Abseits der Frage nach dem für Laien Machbaren, was sind die absoluten No-Goes in Sachen do-it-yourself aus Sicht der Bootsversicherung? Gibt es so etwas überhaupt?

Finger weg, wenn es um stromführende Leitungen und elektrische Installationen geht. Unsachgemäße Verkabelungen, korrodierte Steckverbindungen und ähnliches sind bei uns eine der häufigsten Ursachen für Feuer an Bord und Totalverluste. Nur die wenigsten dürften berufsbedingt oder aufgrund persönlicher Begabung über Wissen und Geschick verfügen, das nötig ist, um solche Arbeiten wirklich sicher durchzuführen. Wenn es um Seeventile, Wellenlager, Faltenbalg usw. geht, ist eine persönliche Begutachtung häufig durchaus machbar aber nur dann, wenn man von einem erfahrenen Praktiker erfahren hat, wonach man eigentlich sucht.
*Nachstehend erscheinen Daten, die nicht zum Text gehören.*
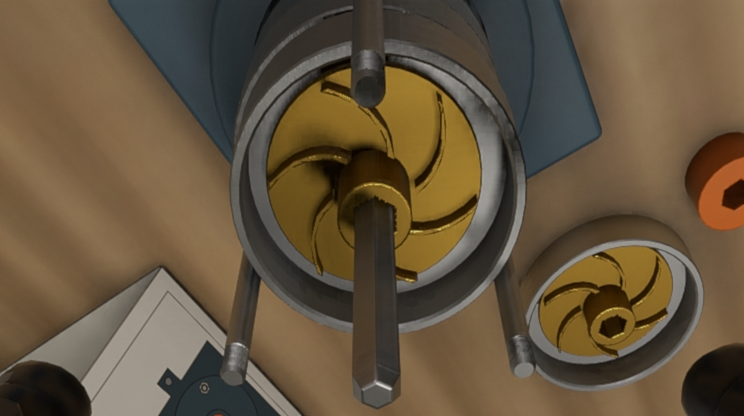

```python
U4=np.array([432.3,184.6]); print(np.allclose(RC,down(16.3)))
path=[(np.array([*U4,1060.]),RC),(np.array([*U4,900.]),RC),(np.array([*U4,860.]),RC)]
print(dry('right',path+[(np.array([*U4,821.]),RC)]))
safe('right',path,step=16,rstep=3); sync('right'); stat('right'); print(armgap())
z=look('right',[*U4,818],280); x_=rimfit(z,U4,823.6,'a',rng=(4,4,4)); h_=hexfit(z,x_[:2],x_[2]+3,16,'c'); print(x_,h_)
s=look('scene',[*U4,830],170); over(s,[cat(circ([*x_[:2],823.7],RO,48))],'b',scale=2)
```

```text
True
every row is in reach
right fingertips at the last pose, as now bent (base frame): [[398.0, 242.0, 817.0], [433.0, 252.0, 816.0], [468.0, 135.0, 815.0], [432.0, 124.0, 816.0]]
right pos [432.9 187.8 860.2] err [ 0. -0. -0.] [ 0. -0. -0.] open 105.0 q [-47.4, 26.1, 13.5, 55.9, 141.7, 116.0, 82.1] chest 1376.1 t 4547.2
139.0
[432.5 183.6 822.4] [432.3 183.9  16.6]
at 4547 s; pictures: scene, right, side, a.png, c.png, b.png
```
Sie haben zu Anfangs das Thema Zeitmanagement erwähnt. Woran scheitern manche Eigner?

Wer Aufträge vergeben will, der sollte das gegen Ende der Saison machen. Also dann, wenn das Schiff noch im Wasser ist. Dann können Dienstleister die Arbeiten gut terminieren und man selbst hat Gelegenheit auf das ein oder andere dabei entdeckte Problem zu reagieren. Außerdem sind es manchmal die Kleinigkeiten, die am Ende einen Unterschied machen und die hat man in der Regel dann am besten vor Augen, wenn man das Boot gerade noch fährt. Wie verhalten sich die Teile eigentlich unter Belastung? Im Frühjahr Aufträge zu vergeben wird hingegen zumeist schwierig. Dann sollten sich Eigner in jedem Fall auf sicherheitsrelevante Aspekte anstelle von Schönheitskorrekturen beschränken, denn die meisten Fachbetriebe sind bereits verplant.

Was kann man unerfahrenen Eignern raten, um die Zeitfalle zu vermeiden?

Was dabei hilft, den Überblick zu bewahren sind Notizen zu all den Dingen, die einem während der Saison aufgefallen sind. Wo tropft es, wo gibt es ein schwergängiges Teil und wo ist plötzlich zu viel Spiel? Alle Checks und Wartungsarbeiten auf die Nebensaison zu schieben ist ohnehin kaum ratsam. Wer längere Touren unternimmt, der sollte logischerweise auch während der Saison regelmäßige Funktions- und Sichtprüfungen vornehmen. Routine gegen böse Überraschungen. Motorradfahrer, Hobbypiloten oder selbst Radsportler kennen das Prinzip. Wer dann noch eine ergänzende Checkliste mit den wichtigsten Punkten zu den verbauten Systemen hat, der ist optimal für effizientes Arbeiten im Winterlager gerüstet.

Wenn dann doch etwas Wichtiges vergessen wurde oder die Zeit einfach nicht gereicht hat aber der Hafenbetreiber drängt, den Platz freizumachen: nicht aus der Ruhe bringen lassen. Oft gibt es die Möglichkeit z.B. im Freilager oder auf Ausweichplätzen gegen ein geringes Entgelt das Kranen noch etwas hinauszuzögern, ohne den ganzen Betrieb aufzuhalten.

Prüft die Versicherung denn im Schadenfall, ob und wann Wartungsarbeiten durchgeführt wurden?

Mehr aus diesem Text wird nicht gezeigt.